A word of advice if, like me, you're haphazardly researching your family tree: if you email yourself a link, or snap a screenshot of a website, add a note as to why. I'm looking at a link to an old newspaper I emailed myself some months ago, and trying to figure out if the item of interest was the obituary with the huge list of mourners and mass card givers, or if the paper itself was of interest and this just happens to be a convenient jump-off point to get to it...

October 11
Watched Enemy of the State on Netflix (I think this is about the second thing I've watched since I subscribed some months ago...) and it's really funny to see how much of this movie could be run as-is today without altering it. Sure, you'd have to update the cellphones to something more modern, and the only reference to the Internet I noticed was Gene Hackman's character mentioning email exactly once, but still. A surprisingly topical movie given that it predates the WTC attacks, the PATRIOT act, etc.

October 9
Shiny new 2TB drive added to replace the dead 250GB one. Slightly alarmingly, the Drobo started flashing all LEDs at me, but it appears this is telling me it's rebuilding the array to take advantage of the upgrade in available space.


October 5
Hmm. I appear to have some class of performance problem:
Oct 3 04:29:18 zippy.local com.apple.backupd[41286]: Copied 24.5 MB of 16.33 GB, 128138 of 352390 items
Oct 3 07:29:18 zippy.local com.apple.backupd[41286]: Copied 81.8 MB of 16.33 GB, 128140 of 352390 items
Oct 3 08:29:24 zippy.local com.apple.backupd[41286]: Copied 82.2 MB of 16.33 GB, 128142 of 352390 items
Oct 3 11:29:19 zippy.local com.apple.backupd[41286]: Copied 82.4 MB of 16.33 GB, 128144 of 352390 items
Oct 4 08:29:17 zippy.local com.apple.backupd[41286]: Copied 82.5 MB of 16.33 GB, 128159 of 352390 items
Oct 5 02:29:12 zippy.local com.apple.backupd[41286]: Copied 82.6 MB of 16.33 GB, 128184 of 352390 items


Ah, interesting. It looks like one of the drives in my Drobo unit died, which appears to have impacted its capacity somewhat negatively. I discovered this by firing up the dashboard, which wasn't running, as the Drobo is located in such a way that the currently-red LED which would have tipped me off to this failure is facing the wall rather than, well, me. Also, the regular monitoring wasn't working, so no software-based alerts either. Sheesh. And when I fired up the dahsboard, it wanted to update itself and install some Java. And now I have the updated dashboard, post-reboot, and it wants to update itself again... some days these tools are more trouble than anything else.
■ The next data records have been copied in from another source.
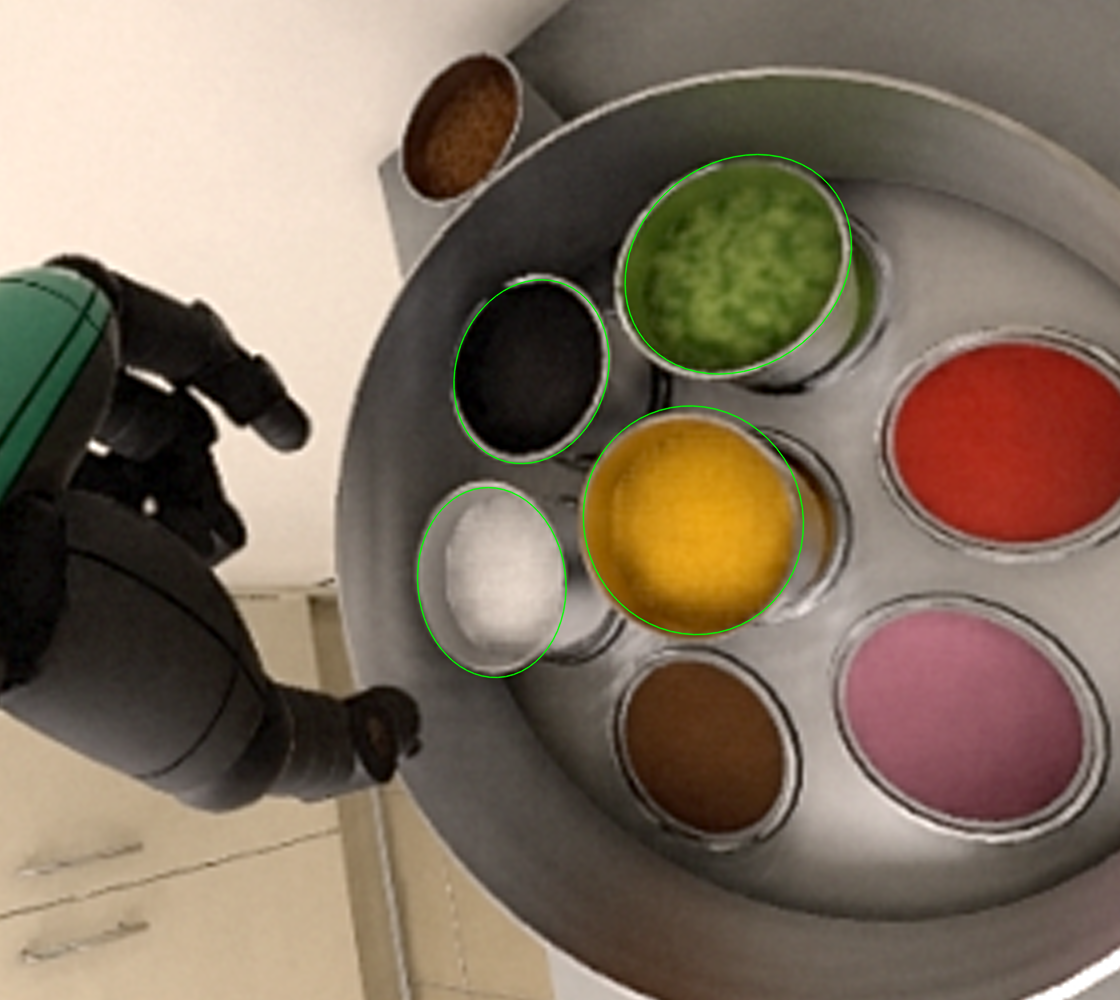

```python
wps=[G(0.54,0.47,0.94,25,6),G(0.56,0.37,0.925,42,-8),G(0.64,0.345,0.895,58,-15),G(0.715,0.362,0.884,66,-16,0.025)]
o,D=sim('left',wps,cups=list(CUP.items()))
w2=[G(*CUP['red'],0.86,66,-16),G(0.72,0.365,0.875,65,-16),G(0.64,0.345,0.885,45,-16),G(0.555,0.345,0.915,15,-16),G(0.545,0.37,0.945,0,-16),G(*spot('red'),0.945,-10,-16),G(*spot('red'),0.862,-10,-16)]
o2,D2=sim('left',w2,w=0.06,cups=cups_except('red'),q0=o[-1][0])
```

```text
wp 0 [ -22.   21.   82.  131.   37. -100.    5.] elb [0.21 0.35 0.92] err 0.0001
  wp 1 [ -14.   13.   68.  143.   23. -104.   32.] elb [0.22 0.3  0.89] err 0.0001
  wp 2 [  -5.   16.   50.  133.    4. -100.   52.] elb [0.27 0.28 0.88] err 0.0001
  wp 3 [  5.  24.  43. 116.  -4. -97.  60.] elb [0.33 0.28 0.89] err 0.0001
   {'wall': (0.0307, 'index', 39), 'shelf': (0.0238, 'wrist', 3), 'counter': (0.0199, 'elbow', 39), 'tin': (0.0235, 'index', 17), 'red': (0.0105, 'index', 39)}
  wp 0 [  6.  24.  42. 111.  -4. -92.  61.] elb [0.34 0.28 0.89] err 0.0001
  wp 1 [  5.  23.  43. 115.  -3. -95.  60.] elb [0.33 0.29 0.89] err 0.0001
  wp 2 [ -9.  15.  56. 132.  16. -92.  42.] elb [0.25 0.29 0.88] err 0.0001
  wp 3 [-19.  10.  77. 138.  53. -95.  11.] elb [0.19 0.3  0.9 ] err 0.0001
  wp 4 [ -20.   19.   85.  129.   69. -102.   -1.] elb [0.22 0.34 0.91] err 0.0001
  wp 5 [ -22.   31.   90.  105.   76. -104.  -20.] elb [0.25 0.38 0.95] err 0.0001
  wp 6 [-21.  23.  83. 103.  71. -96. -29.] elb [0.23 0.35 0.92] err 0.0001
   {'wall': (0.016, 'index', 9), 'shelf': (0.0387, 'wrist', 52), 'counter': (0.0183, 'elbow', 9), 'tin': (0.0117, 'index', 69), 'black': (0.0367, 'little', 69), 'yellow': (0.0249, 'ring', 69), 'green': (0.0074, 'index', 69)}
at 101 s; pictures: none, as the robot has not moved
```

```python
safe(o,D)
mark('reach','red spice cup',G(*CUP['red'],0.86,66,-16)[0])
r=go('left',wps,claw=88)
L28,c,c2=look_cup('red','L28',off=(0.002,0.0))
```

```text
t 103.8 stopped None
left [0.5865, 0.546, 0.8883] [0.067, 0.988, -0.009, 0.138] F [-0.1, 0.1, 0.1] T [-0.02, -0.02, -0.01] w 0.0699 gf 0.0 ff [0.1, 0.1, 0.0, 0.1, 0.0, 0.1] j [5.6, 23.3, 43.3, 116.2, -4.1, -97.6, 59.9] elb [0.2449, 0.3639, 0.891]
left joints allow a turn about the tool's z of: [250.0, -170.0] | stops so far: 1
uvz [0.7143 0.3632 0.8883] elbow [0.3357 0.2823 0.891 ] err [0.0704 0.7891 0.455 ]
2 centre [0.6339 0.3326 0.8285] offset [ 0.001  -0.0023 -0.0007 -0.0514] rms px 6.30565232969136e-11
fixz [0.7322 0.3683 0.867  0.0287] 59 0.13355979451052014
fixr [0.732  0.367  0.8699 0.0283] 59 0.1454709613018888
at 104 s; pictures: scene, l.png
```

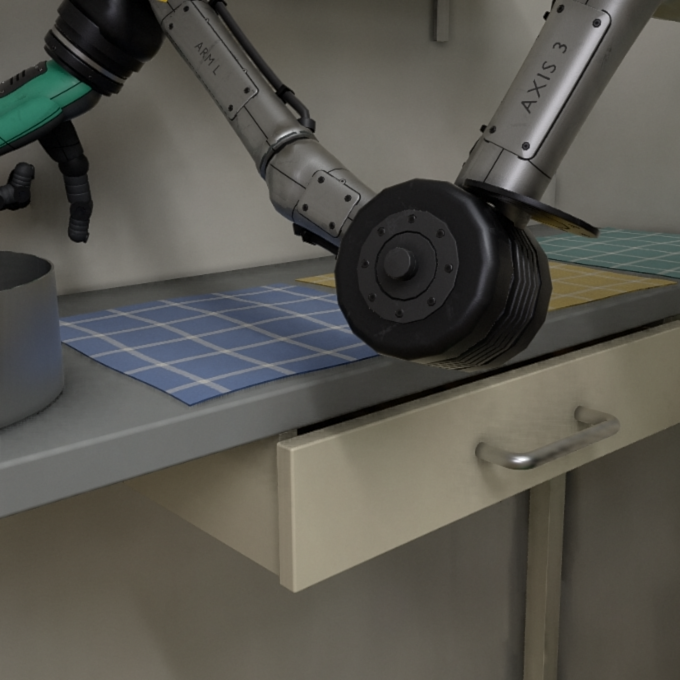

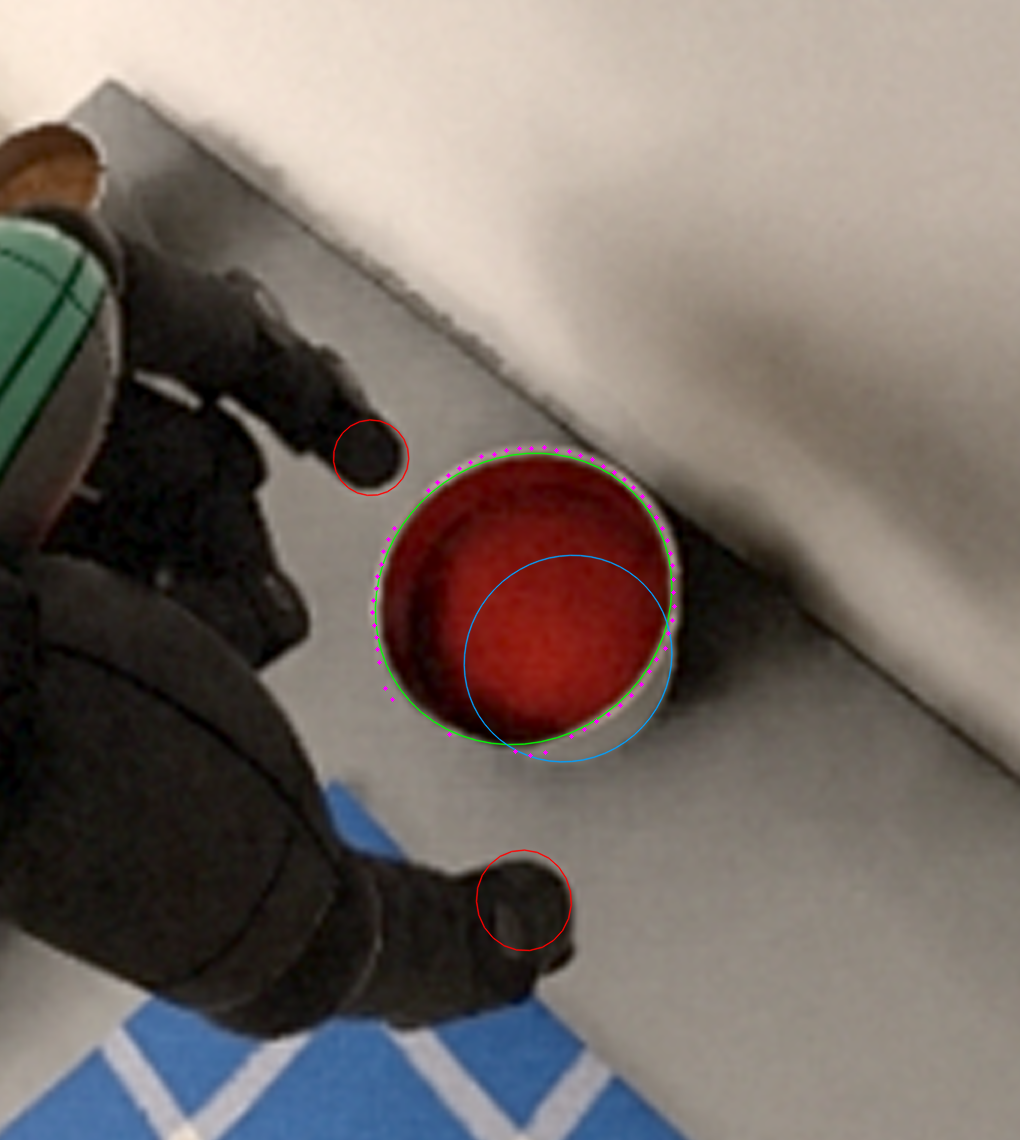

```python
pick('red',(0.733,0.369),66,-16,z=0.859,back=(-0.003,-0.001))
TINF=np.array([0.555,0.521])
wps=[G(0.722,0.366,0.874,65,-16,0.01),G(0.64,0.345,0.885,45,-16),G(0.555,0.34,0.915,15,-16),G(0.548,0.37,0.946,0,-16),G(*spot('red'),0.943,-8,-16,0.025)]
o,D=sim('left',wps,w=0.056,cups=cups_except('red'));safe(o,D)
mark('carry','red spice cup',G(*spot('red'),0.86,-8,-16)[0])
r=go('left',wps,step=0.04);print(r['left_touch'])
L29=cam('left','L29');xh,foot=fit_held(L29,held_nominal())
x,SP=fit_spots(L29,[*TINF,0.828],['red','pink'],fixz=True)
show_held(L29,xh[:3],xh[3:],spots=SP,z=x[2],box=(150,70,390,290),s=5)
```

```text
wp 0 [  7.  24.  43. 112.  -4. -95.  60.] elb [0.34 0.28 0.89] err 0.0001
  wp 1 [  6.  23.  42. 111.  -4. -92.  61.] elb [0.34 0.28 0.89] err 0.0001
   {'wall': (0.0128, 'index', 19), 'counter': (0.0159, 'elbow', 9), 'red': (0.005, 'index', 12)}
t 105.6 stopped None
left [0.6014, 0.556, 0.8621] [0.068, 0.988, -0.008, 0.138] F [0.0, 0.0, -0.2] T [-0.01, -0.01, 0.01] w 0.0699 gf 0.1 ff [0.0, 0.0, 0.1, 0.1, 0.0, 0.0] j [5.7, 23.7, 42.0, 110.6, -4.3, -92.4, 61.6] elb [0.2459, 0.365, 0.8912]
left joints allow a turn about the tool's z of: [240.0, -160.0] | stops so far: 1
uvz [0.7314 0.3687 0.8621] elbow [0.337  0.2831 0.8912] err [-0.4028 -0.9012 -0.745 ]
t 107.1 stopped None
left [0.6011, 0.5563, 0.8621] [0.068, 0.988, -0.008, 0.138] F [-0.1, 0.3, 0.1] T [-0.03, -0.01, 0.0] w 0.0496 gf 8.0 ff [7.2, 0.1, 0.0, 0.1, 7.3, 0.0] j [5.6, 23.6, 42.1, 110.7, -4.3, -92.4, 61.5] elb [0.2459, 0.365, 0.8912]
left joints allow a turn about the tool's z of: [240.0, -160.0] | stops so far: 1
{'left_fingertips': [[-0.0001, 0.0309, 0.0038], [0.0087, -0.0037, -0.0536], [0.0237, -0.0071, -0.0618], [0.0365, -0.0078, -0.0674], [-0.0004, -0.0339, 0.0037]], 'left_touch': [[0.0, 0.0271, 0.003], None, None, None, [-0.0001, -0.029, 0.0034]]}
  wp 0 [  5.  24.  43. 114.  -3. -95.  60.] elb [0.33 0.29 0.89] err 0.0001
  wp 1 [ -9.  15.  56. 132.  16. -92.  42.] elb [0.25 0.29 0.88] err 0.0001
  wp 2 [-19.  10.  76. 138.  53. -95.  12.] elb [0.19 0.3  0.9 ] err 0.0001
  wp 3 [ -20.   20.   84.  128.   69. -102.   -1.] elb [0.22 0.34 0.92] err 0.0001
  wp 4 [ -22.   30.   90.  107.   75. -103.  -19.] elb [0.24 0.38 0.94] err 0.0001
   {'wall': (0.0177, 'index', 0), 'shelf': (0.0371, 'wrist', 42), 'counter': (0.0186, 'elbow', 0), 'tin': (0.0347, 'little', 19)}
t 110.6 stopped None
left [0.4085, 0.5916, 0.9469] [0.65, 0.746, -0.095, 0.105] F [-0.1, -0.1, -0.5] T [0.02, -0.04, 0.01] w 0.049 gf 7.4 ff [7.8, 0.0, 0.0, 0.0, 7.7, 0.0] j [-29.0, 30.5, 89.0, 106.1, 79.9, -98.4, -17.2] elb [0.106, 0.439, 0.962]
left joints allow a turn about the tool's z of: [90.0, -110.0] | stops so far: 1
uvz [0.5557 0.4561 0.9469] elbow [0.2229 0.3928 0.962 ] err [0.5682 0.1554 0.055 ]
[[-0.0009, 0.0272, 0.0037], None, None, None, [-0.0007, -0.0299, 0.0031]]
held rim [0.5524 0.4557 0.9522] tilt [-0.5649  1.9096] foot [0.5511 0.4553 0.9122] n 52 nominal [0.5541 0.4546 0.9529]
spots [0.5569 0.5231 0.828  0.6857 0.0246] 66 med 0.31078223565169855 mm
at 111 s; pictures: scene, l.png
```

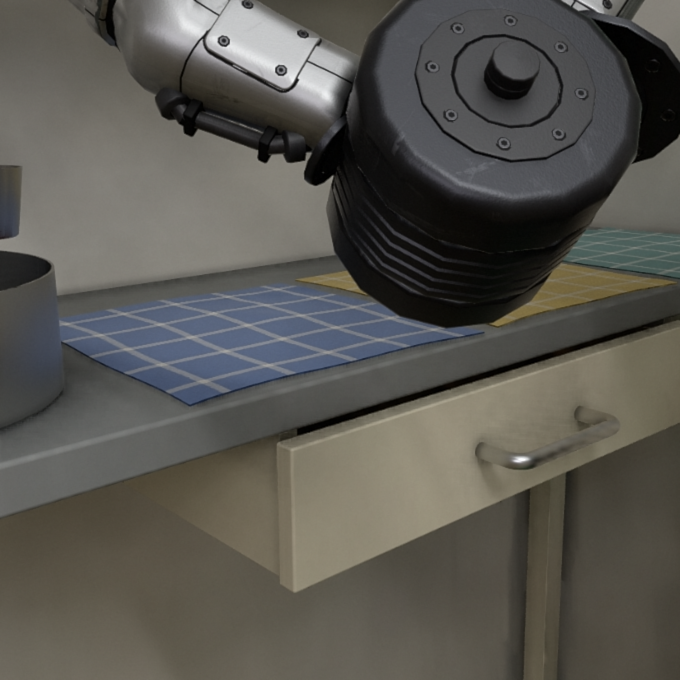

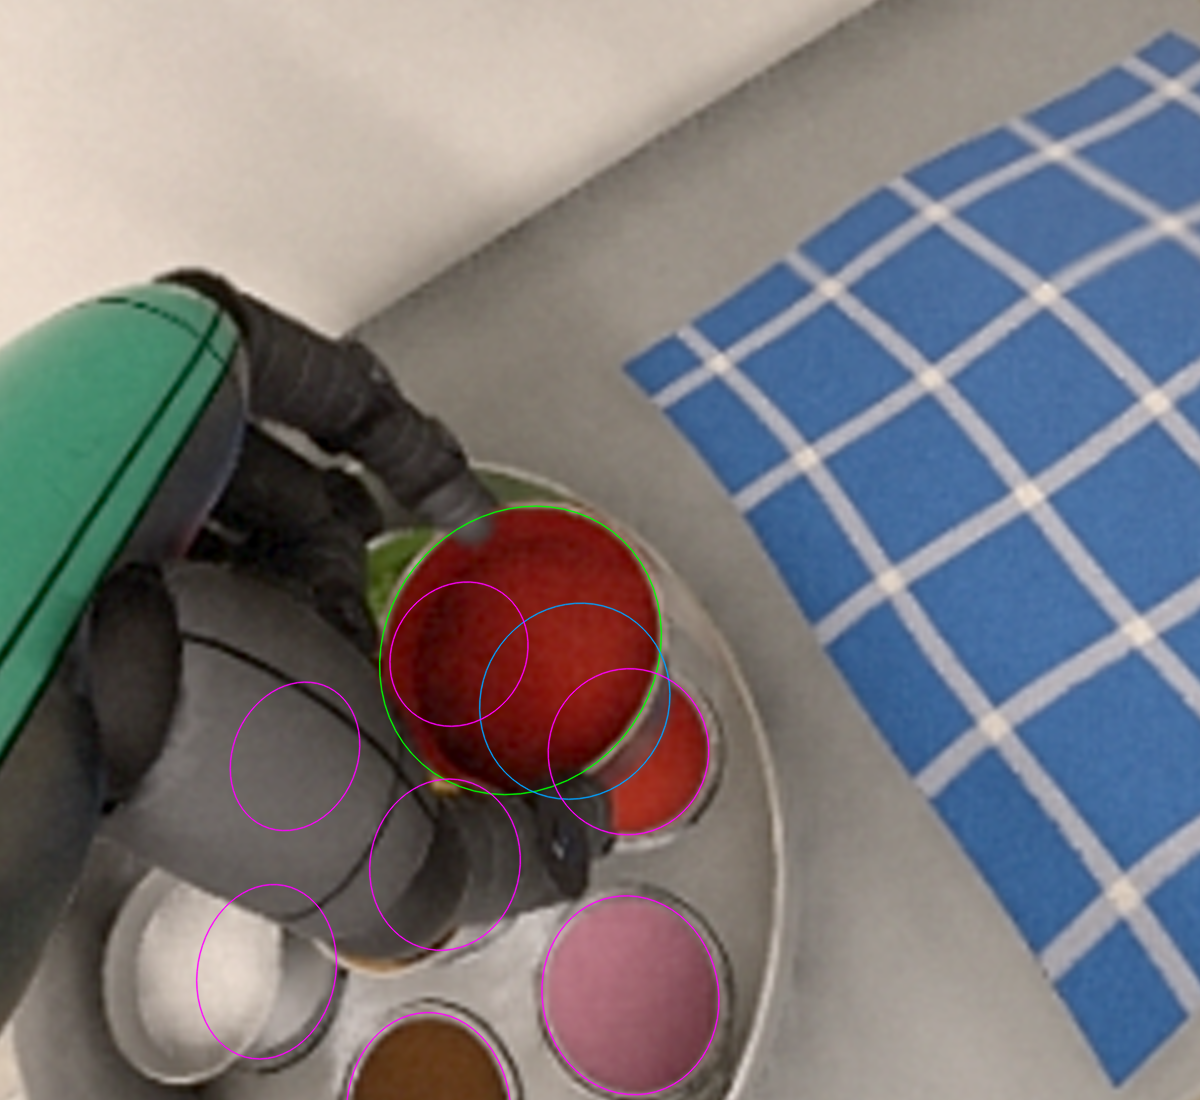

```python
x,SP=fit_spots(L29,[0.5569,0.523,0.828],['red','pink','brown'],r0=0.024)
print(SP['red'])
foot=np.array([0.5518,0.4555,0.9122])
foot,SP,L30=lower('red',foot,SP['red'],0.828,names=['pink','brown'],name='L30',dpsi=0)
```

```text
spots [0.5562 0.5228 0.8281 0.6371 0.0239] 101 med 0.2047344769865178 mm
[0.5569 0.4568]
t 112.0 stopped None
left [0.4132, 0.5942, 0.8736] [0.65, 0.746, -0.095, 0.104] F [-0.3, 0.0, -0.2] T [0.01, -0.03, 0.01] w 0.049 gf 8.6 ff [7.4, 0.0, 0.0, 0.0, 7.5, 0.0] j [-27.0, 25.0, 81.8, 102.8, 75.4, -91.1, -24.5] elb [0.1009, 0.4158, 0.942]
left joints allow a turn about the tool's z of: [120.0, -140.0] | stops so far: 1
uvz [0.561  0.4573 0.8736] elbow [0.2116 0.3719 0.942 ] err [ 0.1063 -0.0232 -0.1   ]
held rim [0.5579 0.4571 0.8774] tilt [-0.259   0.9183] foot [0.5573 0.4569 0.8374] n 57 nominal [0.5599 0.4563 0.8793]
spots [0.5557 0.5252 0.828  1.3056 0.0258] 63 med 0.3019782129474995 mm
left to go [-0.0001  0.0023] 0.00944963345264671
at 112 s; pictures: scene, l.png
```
Anyway, time to replace that drive, I guess.

October 4
Beautiful Creatures seems like the sort of movie the Twilight saga aspires to - supernatural powers as a cipher for adolescence, fine, but clever dialogue, intelligent characters, and so many other things done right that the vampire series just seemed to flounder with. Also, lead actor looks like the offspring of Johnny Depp and John Cusack, so in my opinion he'll do well (assuming he doesn't explode in a ball of self-destruction first).